Monitoring and measuring methane
22/1/2025
10 min read
Feature
Reducing upstream emissions of methane has been a hot topic over the past 12 months, and industry bodies are following with the publication of significant technical guidance, although methane measurement standards are lagging behind, reports New Energy World Senior Editor Will Dalrymple.
Oil and gas trade association IOGP’s new energy transition directorate is moving into a new phase to promote the adoption of technical documents, its Director Dr Faye Gerard said in a September 2024 webinar. Those documents include Report 647 for flare gas recovery systems (with a focus on continuous flaring), Report 673 on minimising and avoiding flaring, Report 675 on guidelines for minimising and avoiding venting and Report 661 on technologies to detect and quantify methane emissions.

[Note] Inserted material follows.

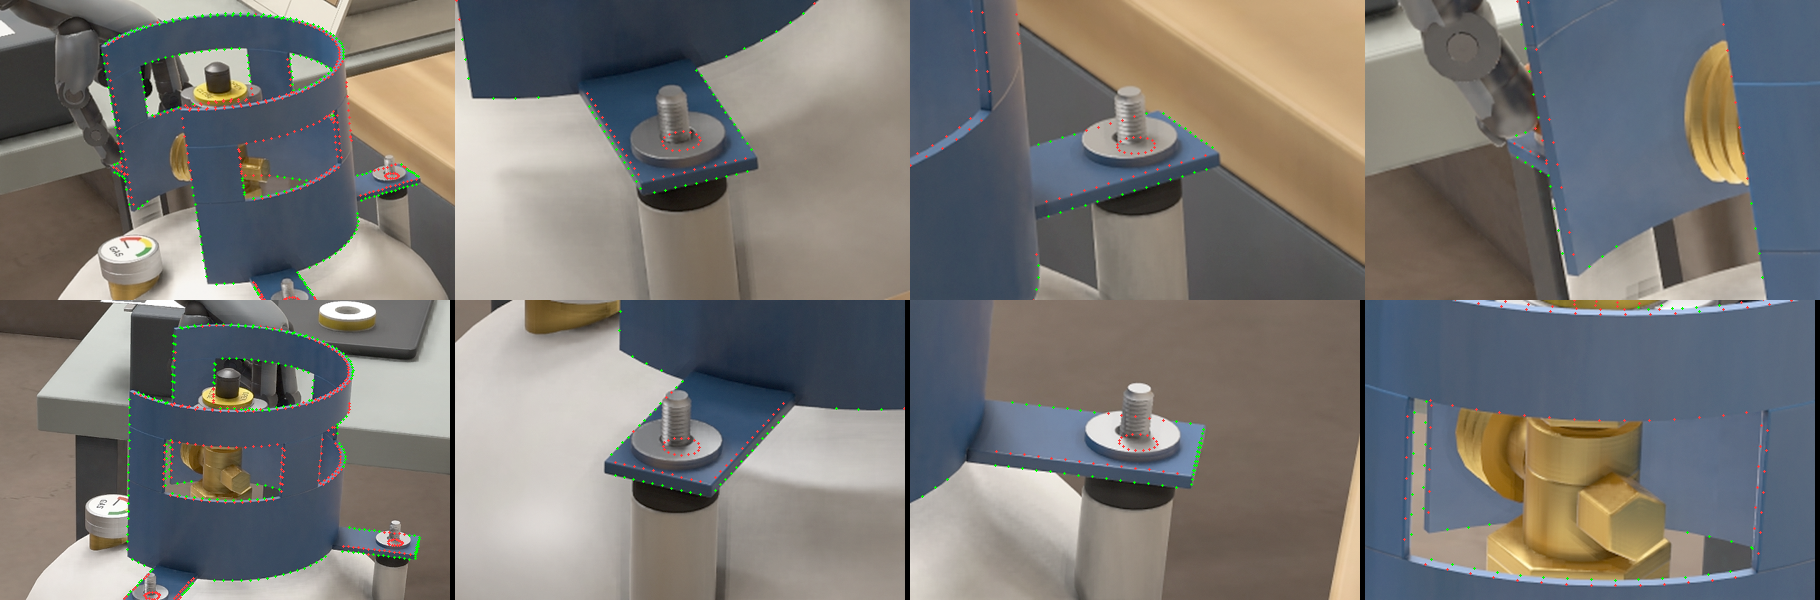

Report 673 was originally published in January 2024, but reissued in December with additional recommendations about specifying corrosion-resistant materials for valves connected to flare gas. In the new version’s introduction, IOGP recommends it be used with the flaring management guidance in Report 467.

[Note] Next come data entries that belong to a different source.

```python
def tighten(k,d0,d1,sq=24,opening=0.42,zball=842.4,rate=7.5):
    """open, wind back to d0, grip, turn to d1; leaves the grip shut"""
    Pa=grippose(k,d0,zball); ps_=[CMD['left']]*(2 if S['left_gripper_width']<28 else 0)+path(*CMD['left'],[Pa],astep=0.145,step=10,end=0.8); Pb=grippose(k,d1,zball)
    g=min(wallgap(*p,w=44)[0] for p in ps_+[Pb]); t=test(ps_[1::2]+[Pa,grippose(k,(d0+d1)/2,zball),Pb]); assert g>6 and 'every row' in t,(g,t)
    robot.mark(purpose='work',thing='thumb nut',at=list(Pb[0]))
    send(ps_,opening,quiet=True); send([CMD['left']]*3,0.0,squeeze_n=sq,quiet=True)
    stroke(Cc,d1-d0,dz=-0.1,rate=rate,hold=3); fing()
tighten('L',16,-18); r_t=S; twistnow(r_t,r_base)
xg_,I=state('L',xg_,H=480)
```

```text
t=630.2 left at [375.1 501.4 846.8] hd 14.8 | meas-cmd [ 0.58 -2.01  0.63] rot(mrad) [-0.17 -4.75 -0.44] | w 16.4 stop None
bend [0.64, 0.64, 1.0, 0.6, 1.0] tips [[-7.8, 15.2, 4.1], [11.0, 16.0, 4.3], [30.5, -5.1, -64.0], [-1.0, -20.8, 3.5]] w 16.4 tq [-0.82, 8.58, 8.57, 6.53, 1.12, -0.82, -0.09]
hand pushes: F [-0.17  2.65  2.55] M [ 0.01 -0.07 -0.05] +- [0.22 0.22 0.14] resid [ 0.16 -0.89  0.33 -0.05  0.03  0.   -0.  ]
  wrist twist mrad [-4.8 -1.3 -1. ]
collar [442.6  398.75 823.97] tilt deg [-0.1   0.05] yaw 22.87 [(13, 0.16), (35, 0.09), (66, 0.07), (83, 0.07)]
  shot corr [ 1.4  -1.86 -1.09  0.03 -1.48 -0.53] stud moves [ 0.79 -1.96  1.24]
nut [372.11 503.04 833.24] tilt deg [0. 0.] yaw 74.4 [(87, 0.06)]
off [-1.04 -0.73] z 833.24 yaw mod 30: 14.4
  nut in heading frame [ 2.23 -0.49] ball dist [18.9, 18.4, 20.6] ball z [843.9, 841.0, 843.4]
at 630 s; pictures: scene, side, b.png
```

In the webinar, BP Vice President of Carbon Andy Best said: ‘I would encourage participants to not underestimate the prize if they really focus on emissions as they focus on oil and gas production and water management. What are your emissions technology limits for facilities, and how low can you get flaring? Of course there is a place for flaring for safety reasons, but we have found through optimisations what is low or no-cost by engaging with our operational teams, understanding our kit and processes. Within BP we have had really significant flaring reductions at minimal costs. I would encourage folks to focus on all flaring as a critical decarbonisation lever.’
He added later: ‘This is about adoption, adoption, adoption by members.’

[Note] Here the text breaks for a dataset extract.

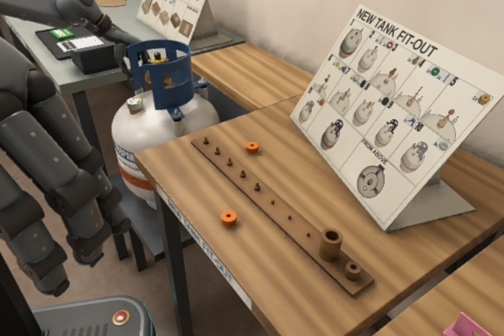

‘I would encourage participants to not underestimate the prize if they really focus on emissions as they focus on oil and gas production and water management. Within BP we have had really significant flaring reductions at minimal costs. I would encourage folks to focus on all flaring as a critical decarbonisation lever.’ – BP Vice President of Carbon Andy Best
However, fellow presenter David Newman, BP Senior Advisor – Measurement & Analyser Systems, commented that the lack of methane measurement standards was hampering industry action. He said: ‘There are API standards, and some from the Energy Institute, but they are quite loose in a lot of ways in terms of what needs to be done. The sooner we get more standardised requirements for how to measure emissions in flaring and venting and regulations from governments, the better we will be able to control what we do, and take firm action in reducing emissions.’
Methane measurement standards are evolving rapidly, and the first of new batches will be developed over the next 18 months to two years, according to Peter Evans, BP Senior Engineering Product Owner, Methane Measurement and Reduction, speaking in a November 2024 technical webinar organised by Methane Guiding Principles (of which the Energy Institute is an associate signatory). The webinar explored the subject of downwind methane sensing equipment.
Of the five levels of reporting precision in the UN Environment Programme’s OGMP 2.0 oil and gas methane project range, ‘best of all is reconciled data using site-level measurements’, Evans said. (See here for a description of the levels.)
Methane measurement starts with a sensor, he said, either a single sensor or a combined sensor for CO2. He continued: ‘It’s important to note that there is a background concentration of methane in air.’ Their ability to discriminate higher methane levels from the background levels is what is key. Fortunately, as the industry matures, vendors are becoming more sophisticated. Those that are now ISO17025-accredited can state their sensor’s signal-to-noise ratio; those with ISO 9001 accreditation of their basic methodology know the limits of their method and don’t offer services beyond that. Evans summarised: ‘Calibration of the sensor is just step one and then needs to be rolled up into wider method issues.’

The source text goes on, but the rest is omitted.